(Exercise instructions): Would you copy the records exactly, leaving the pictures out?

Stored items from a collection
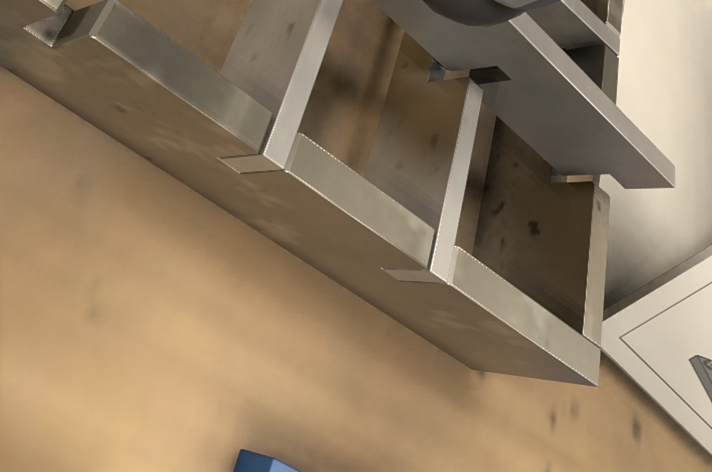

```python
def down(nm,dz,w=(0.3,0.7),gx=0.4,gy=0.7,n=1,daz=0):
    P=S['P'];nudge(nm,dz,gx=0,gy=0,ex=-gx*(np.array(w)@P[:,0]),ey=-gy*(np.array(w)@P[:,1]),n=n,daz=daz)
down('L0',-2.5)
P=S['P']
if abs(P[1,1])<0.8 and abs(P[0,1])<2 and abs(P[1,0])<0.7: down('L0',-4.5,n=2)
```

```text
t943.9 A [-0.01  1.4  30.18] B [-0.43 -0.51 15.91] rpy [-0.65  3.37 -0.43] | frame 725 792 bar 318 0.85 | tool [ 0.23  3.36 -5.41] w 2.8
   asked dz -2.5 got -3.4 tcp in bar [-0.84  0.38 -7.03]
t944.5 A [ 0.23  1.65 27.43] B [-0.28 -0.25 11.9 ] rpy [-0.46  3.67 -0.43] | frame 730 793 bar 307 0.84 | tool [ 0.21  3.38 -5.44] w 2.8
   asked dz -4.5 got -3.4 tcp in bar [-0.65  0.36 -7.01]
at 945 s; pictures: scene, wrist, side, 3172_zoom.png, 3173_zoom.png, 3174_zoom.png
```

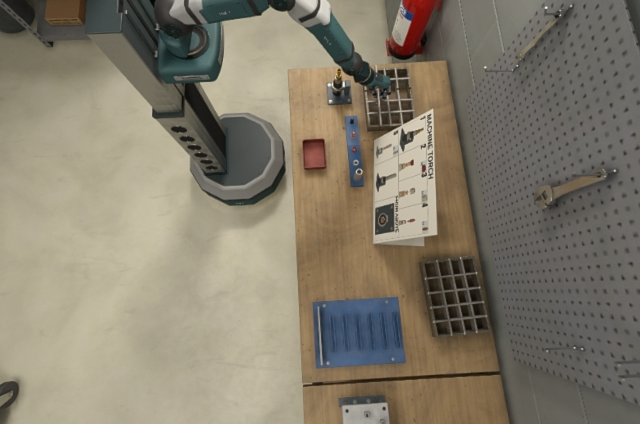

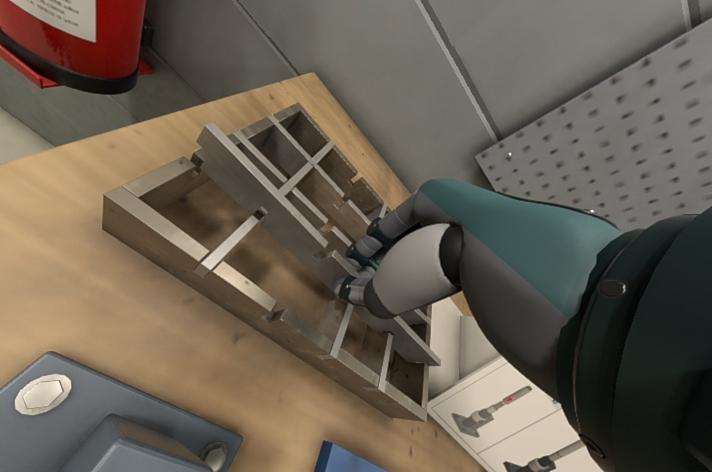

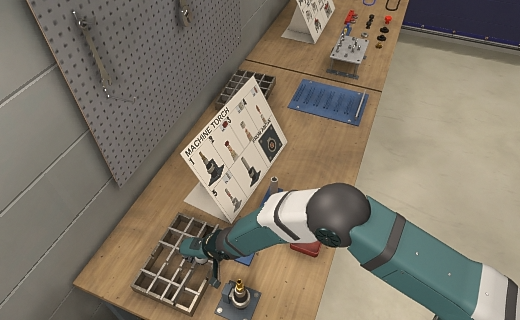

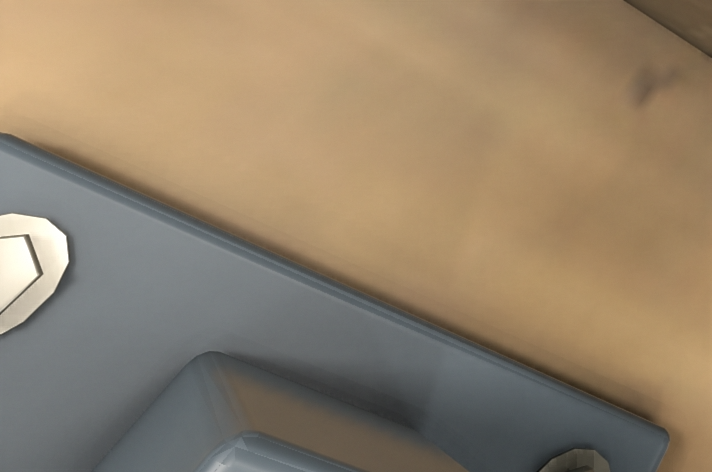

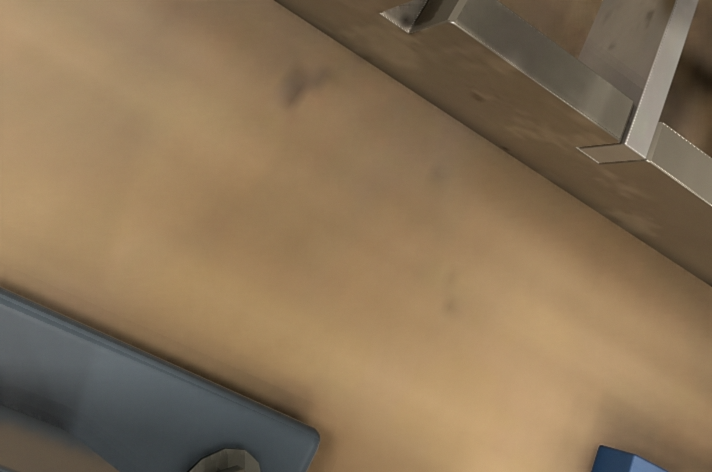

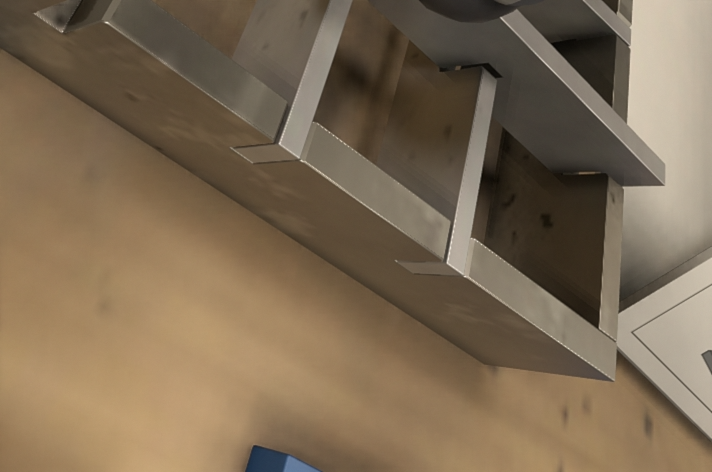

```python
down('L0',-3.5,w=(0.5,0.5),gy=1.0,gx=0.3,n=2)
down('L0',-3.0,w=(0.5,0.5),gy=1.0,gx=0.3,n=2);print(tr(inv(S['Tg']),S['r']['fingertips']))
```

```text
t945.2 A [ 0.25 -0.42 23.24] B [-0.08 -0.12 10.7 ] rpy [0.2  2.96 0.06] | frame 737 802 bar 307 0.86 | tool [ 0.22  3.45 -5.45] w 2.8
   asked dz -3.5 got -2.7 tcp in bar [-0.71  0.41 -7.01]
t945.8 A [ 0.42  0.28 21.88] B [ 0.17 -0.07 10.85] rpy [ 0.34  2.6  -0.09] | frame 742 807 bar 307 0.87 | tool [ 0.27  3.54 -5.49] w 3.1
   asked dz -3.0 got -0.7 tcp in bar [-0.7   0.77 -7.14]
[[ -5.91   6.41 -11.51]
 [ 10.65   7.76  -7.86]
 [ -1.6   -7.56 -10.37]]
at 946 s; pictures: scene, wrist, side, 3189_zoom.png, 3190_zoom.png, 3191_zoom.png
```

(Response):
```python
def down(nm,dz,w=(0.3,0.7),gx=0.4,gy=0.7,n=1,daz=0):
    P=S['P'];nudge(nm,dz,gx=0,gy=0,ex=-gx*(np.array(w)@P[:,0]),ey=-gy*(np.array(w)@P[:,1]),n=n,daz=daz)
down('L0',-2.5)
P=S['P']
if abs(P[1,1])<0.8 and abs(P[0,1])<2 and abs(P[1,0])<0.7: down('L0',-4.5,n=2)
```

```text
t943.9 A [-0.01  1.4  30.18] B [-0.43 -0.51 15.91] rpy [-0.65  3.37 -0.43] | frame 725 792 bar 318 0.85 | tool [ 0.23  3.36 -5.41] w 2.8
   asked dz -2.5 got -3.4 tcp in bar [-0.84  0.38 -7.03]
t944.5 A [ 0.23  1.65 27.43] B [-0.28 -0.25 11.9 ] rpy [-0.46  3.67 -0.43] | frame 730 793 bar 307 0.84 | tool [ 0.21  3.38 -5.44] w 2.8
   asked dz -4.5 got -3.4 tcp in bar [-0.65  0.36 -7.01]
at 945 s; pictures: scene, wrist, side, 3172_zoom.png, 3173_zoom.png, 3174_zoom.png
```







```python
down('L0',-3.5,w=(0.5,0.5),gy=1.0,gx=0.3,n=2)
down('L0',-3.0,w=(0.5,0.5),gy=1.0,gx=0.3,n=2);print(tr(inv(S['Tg']),S['r']['fingertips']))
```

```text
t945.2 A [ 0.25 -0.42 23.24] B [-0.08 -0.12 10.7 ] rpy [0.2  2.96 0.06] | frame 737 802 bar 307 0.86 | tool [ 0.22  3.45 -5.45] w 2.8
   asked dz -3.5 got -2.7 tcp in bar [-0.71  0.41 -7.01]
t945.8 A [ 0.42  0.28 21.88] B [ 0.17 -0.07 10.85] rpy [ 0.34  2.6  -0.09] | frame 742 807 bar 307 0.87 | tool [ 0.27  3.54 -5.49] w 3.1
   asked dz -3.0 got -0.7 tcp in bar [-0.7   0.77 -7.14]
[[ -5.91   6.41 -11.51]
 [ 10.65   7.76  -7.86]
 [ -1.6   -7.56 -10.37]]
at 946 s; pictures: scene, wrist, side, 3189_zoom.png, 3190_zoom.png, 3191_zoom.png
```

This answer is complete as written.